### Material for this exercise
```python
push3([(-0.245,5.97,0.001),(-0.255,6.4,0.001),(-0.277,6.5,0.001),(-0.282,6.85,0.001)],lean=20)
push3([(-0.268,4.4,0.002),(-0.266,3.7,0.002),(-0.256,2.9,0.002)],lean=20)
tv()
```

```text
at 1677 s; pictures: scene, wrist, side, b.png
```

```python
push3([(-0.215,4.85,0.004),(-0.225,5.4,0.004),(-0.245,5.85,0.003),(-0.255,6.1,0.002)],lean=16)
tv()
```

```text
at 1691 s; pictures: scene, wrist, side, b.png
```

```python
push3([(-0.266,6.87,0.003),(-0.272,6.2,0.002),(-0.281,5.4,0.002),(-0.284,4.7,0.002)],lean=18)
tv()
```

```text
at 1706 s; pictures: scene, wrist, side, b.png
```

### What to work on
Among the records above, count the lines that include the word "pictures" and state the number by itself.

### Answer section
3